The nearest flank of protesters read the ticker, too, and they cheered. Joseph heard some small portion of the crowd chant his son’s name with clear and vigorous tongues above the murmur, just as the skateboarding boy had claimed.
He climbed into the municipal truck’s passenger seat, wondering at the connection the screens drew between plot and disturbance. He saw Chevy behind his eyelids, and he asked the specter: If a bunch of learn-ed university students went about rejecting all else the compound has told them, why were the very same ninnies so willing to cheer its most ridiculous link about you?
Ali cleared his throat behind the electric truck’s steering wheel, and Joseph caught the fake street-cleaning supervisor staring past Marta and Harold, watching him in the cab’s side-view mirror. He nodded.
“All right,” he said, and pointed to his municipal badge. “I’ll clock in to clean Reagan tonight.”
“Alone?”
Joseph nodded his acceptance again. The electric municipal truck veered to U-turn away from the compound protest. He told himself that he would decide whether some difference existed between anarchy and terror once midnight quiet fell over Reagan Square.
Their family had been among the compound’s first settlers. Joseph was five when they’d come, and he remembered only dim blinks, a few clipped and fading blurbs from the Old World. The tales of substance he’d passed on to his only son regarding the place of his birth were those given him by his elders.
They’d spoken of the end of water back home—decrepit fronts, shores, lines, and beaches where most of them had lived.
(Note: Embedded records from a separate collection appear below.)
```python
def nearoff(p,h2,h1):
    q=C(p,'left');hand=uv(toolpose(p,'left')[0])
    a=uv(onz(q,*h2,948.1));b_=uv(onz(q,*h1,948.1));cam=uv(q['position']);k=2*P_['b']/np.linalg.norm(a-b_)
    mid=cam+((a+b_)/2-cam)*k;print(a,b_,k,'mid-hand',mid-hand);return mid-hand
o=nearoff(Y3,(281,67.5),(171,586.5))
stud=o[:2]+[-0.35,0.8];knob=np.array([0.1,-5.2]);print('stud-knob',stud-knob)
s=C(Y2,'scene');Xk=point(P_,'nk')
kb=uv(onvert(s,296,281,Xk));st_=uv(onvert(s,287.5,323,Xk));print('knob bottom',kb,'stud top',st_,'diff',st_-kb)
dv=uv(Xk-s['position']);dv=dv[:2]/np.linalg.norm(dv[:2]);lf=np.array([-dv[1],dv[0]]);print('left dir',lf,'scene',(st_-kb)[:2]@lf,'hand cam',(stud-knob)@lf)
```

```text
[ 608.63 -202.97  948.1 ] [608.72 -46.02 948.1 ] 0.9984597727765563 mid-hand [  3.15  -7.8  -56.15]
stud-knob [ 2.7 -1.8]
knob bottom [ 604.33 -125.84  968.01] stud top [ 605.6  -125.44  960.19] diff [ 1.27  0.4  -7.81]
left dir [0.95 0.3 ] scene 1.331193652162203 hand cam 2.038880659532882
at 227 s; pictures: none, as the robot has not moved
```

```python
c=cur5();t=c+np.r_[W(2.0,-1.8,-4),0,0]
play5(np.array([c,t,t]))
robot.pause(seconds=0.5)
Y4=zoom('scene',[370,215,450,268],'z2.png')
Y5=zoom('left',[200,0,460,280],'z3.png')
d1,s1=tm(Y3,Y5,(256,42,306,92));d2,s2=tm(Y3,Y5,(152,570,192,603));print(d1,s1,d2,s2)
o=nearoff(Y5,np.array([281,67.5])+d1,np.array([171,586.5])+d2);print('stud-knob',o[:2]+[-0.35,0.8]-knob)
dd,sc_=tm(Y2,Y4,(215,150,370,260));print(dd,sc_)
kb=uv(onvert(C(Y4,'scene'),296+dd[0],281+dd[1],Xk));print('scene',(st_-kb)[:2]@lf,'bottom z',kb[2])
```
They described the Old World as no different from those new compounds, except for the girded walls towering from the compound’s limits. Borders obstructing the horde’s glimpse into the world before them; blocking old privileged lenses, too, from gazing into lives led by those freed behind steel.
Otherwise, the Fed had promised Joseph’s elders—and they’d passed word on to the children—that the developments were but redesigned inner cities. A series of “Just Compounds,” they’d called the dwellings, concentrated east to west along the U.S. mountain and river chains, walled-off replicas with the red lining and crumbled rust of the belted Mid-Atlantic Mecca scoured clean. Leaving the neon, blinking amenities of civilization at the ready access of the poorest qualified souls who agreed to migrate.
Not until Joseph approached his teenage years did the few wayward teachers begin telling him and his first-generation peers unfiltered tales of nighttime torture in the Old World’s facilities, incarcerated dark men screaming at blue eclipse, pain often wrought by their own possessed hands. How the mystery of eleven shackled and mutilated brown youths washed up on waterfront sands on one bloody night spurred protests first, and then the Riots of 2015. “Willful Fury,” the teachers had called the events. No one established responsibility for what appeared mass imprisonment and murder, but it did not much matter. The appearance of the brutalized corpses afforded teeming hordes ninety summer days to set fire to the last remains of those wards and woods dark souls had called their corners of the American cities. Their flames burned even blight to embers, smoldering with a bitter black smoke that would have consumed the old cities whole had the Great Society not foreseen those urban margins emblazoned fifty years earlier and girded their towers accordingly.